The speed graph method: pseudo time optimal navigation among obstacles subject to uniform braking safety constraints

• Published in: Autonomous robots Vol. 41; no. 2; pp. 385 - 400
• Main Authors: Manor, Gil, Rimon, Elon
• Format: Journal Article
• Language: English
• Published: New York Springer US 01.02.2017; Springer Nature B.V
• Subjects: Artificial Intelligence; Barriers; Braking; Computational geometry; Computer Imaging; Control; Convexity; Engineering; Mechatronics; Navigation; Obstacle avoidance; Optimization; Pattern Recognition and Graphics; Robotics; Robotics and Automation; Robots; Safety; Time dependence; Travel time; Vision; High speed navigation; Mobile robot safety; Mobile robot time optimal navigation
• ISSN: 0929-5593; 1573-7527
• DOI: 10.1007/s10514-015-9538-9

This paper considers the synthesis of pseudo time optimal paths for a mobile robot navigating among obstacles subject to uniform braking safety constraints.
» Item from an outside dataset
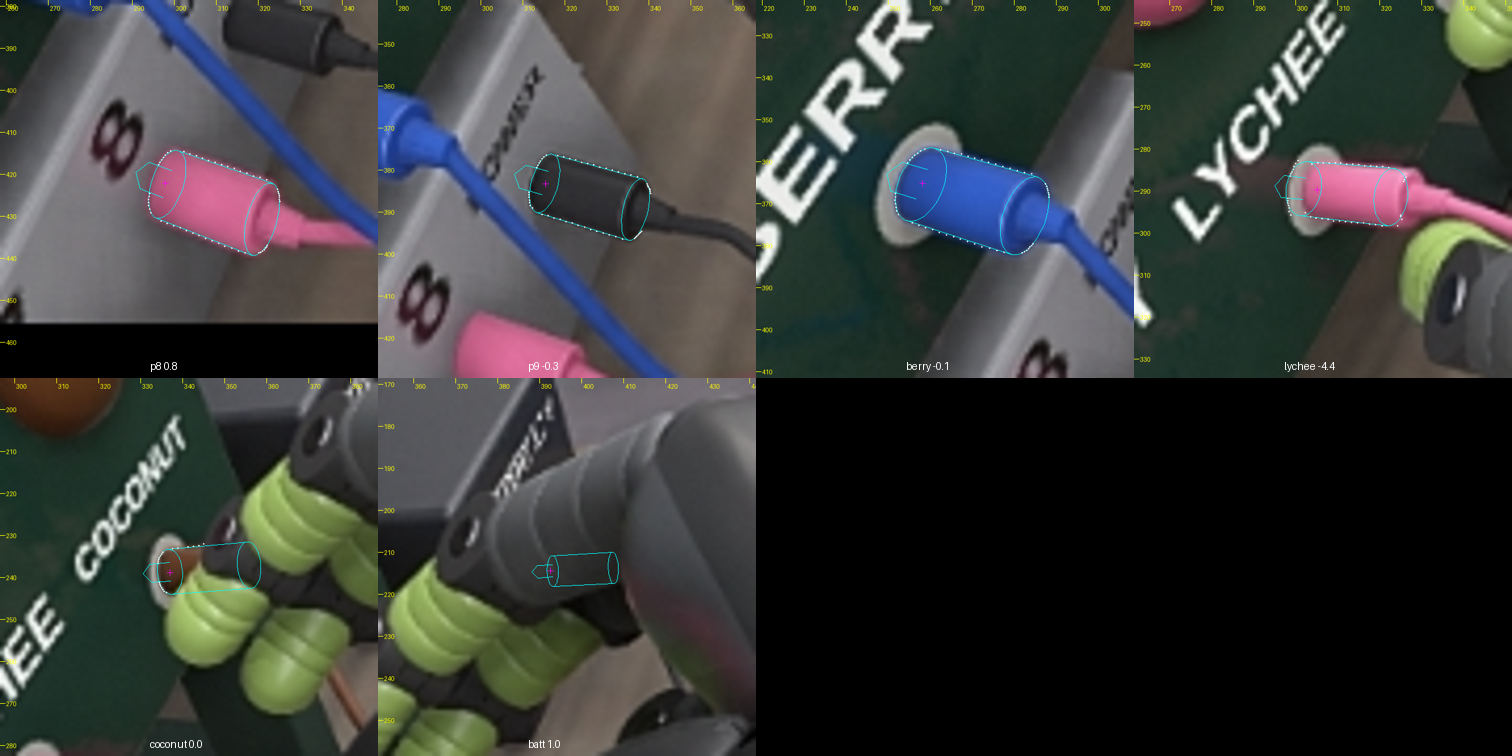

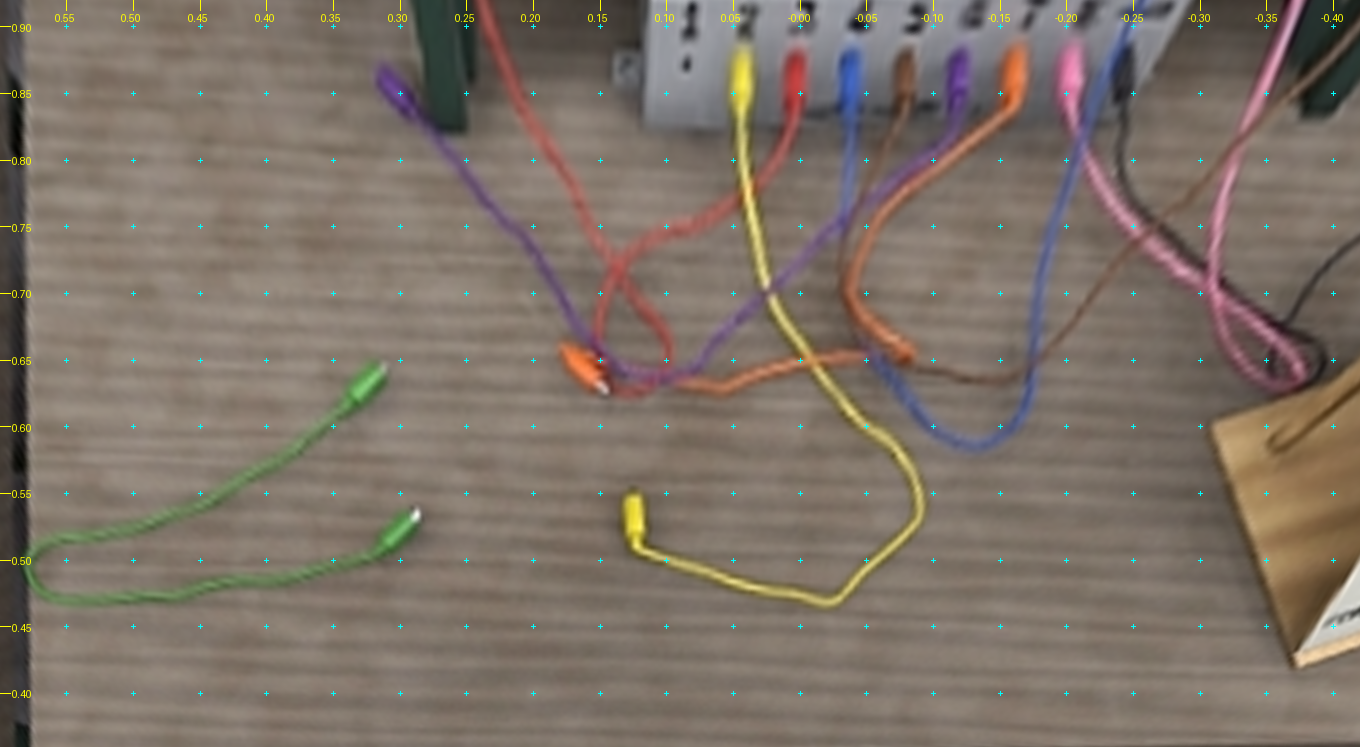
The classical Brachistochrone problem studies the time optimal path of a particle moving in an obstacle free environment subject to a constant force field. By encoding the mobile robot’s braking safety constraint as a force field surrounding each obstacle, the paper generalizes the Brachistochrone problem into safe time optimal navigation of a mobile robot in environments populated by polygonal obstacles. Convexity of the safe travel time functional, a path dependent function, allows efficient construction of a  speed graph for the environment. The speed graph consists of safe time optimal arcs computed as convex optimization problems in O ( n 3 log ( 1 / ϵ ) ) total time, where n is the number of obstacle features in the environment and ϵ is the desired solution accuracy. Once the speed graph is constructed for a given environment, pseudo time optimal paths between any start and target robot positions can be computed along the speed graph in O ( n 2 log n ) time. The results are illustrated with examples and described as a readily implementable procedure.